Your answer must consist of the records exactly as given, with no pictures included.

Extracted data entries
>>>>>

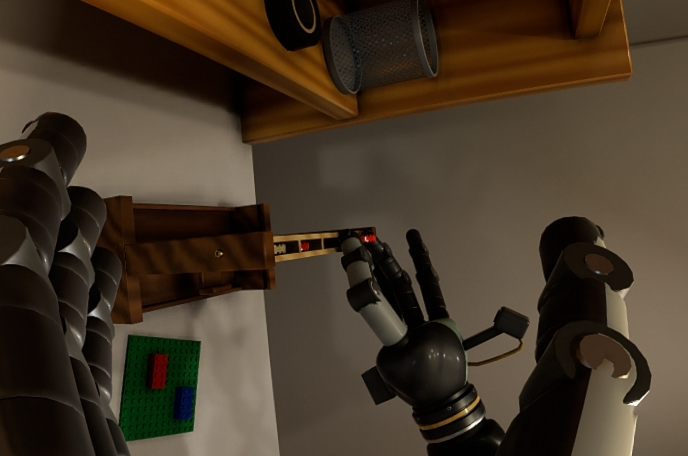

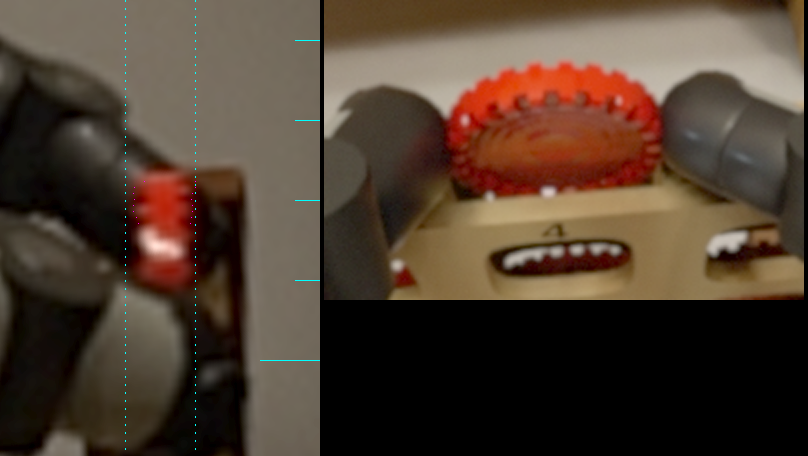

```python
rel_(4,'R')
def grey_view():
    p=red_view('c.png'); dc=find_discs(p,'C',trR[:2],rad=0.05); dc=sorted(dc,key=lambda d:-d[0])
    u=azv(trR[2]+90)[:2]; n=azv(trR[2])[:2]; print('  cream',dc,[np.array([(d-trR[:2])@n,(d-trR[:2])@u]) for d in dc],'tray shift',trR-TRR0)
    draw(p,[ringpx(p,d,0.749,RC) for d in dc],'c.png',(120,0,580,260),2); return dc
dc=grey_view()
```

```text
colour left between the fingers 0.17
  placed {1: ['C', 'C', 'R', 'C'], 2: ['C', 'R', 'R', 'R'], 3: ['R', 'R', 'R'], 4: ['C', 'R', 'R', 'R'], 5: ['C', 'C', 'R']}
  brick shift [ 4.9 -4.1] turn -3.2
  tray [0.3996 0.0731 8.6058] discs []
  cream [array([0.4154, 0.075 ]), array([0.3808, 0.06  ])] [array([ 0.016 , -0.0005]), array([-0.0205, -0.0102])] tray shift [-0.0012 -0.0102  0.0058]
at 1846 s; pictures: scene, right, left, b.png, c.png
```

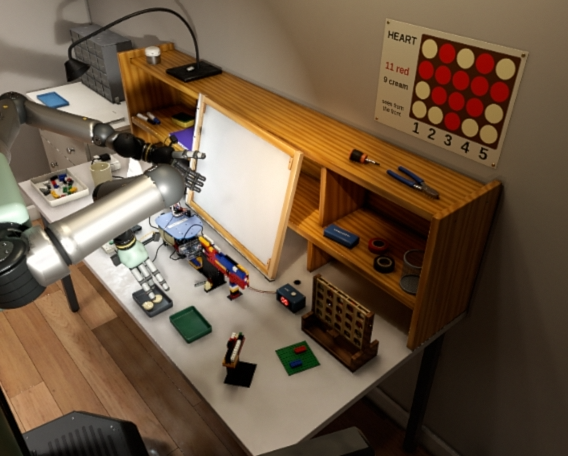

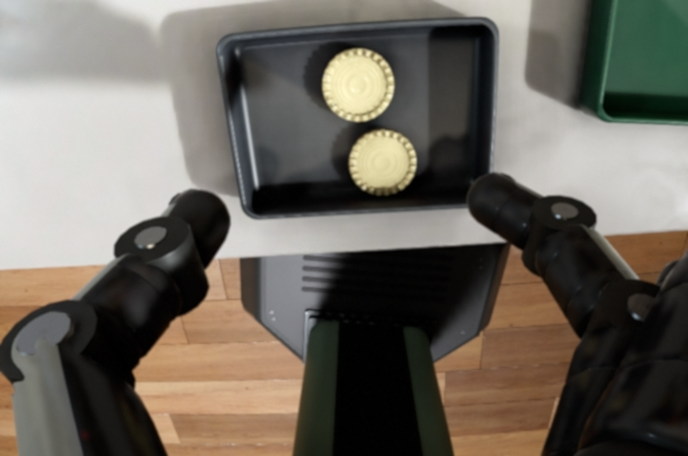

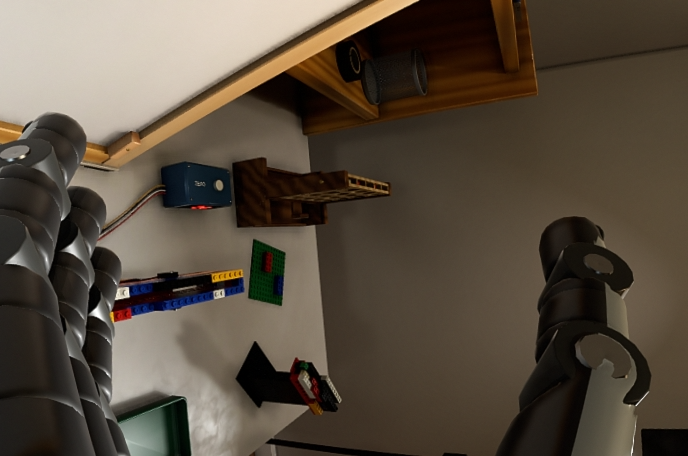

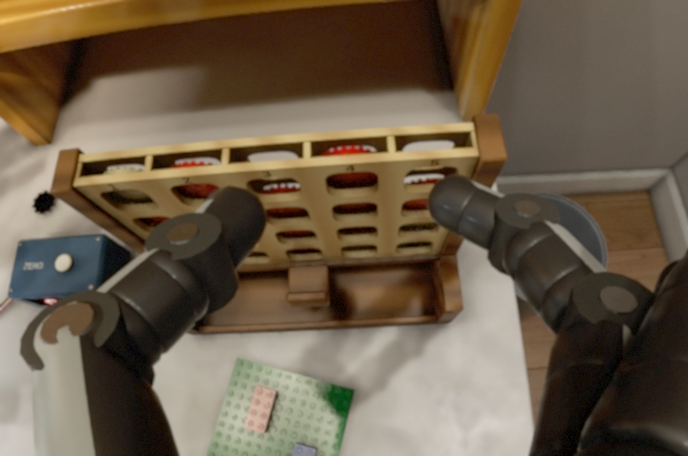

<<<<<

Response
```python
rel_(4,'R')
def grey_view():
    p=red_view('c.png'); dc=find_discs(p,'C',trR[:2],rad=0.05); dc=sorted(dc,key=lambda d:-d[0])
    u=azv(trR[2]+90)[:2]; n=azv(trR[2])[:2]; print('  cream',dc,[np.array([(d-trR[:2])@n,(d-trR[:2])@u]) for d in dc],'tray shift',trR-TRR0)
    draw(p,[ringpx(p,d,0.749,RC) for d in dc],'c.png',(120,0,580,260),2); return dc
dc=grey_view()
```

```text
colour left between the fingers 0.17
  placed {1: ['C', 'C', 'R', 'C'], 2: ['C', 'R', 'R', 'R'], 3: ['R', 'R', 'R'], 4: ['C', 'R', 'R', 'R'], 5: ['C', 'C', 'R']}
  brick shift [ 4.9 -4.1] turn -3.2
  tray [0.3996 0.0731 8.6058] discs []
  cream [array([0.4154, 0.075 ]), array([0.3808, 0.06  ])] [array([ 0.016 , -0.0005]), array([-0.0205, -0.0102])] tray shift [-0.0012 -0.0102  0.0058]
at 1846 s; pictures: scene, right, left, b.png, c.png
```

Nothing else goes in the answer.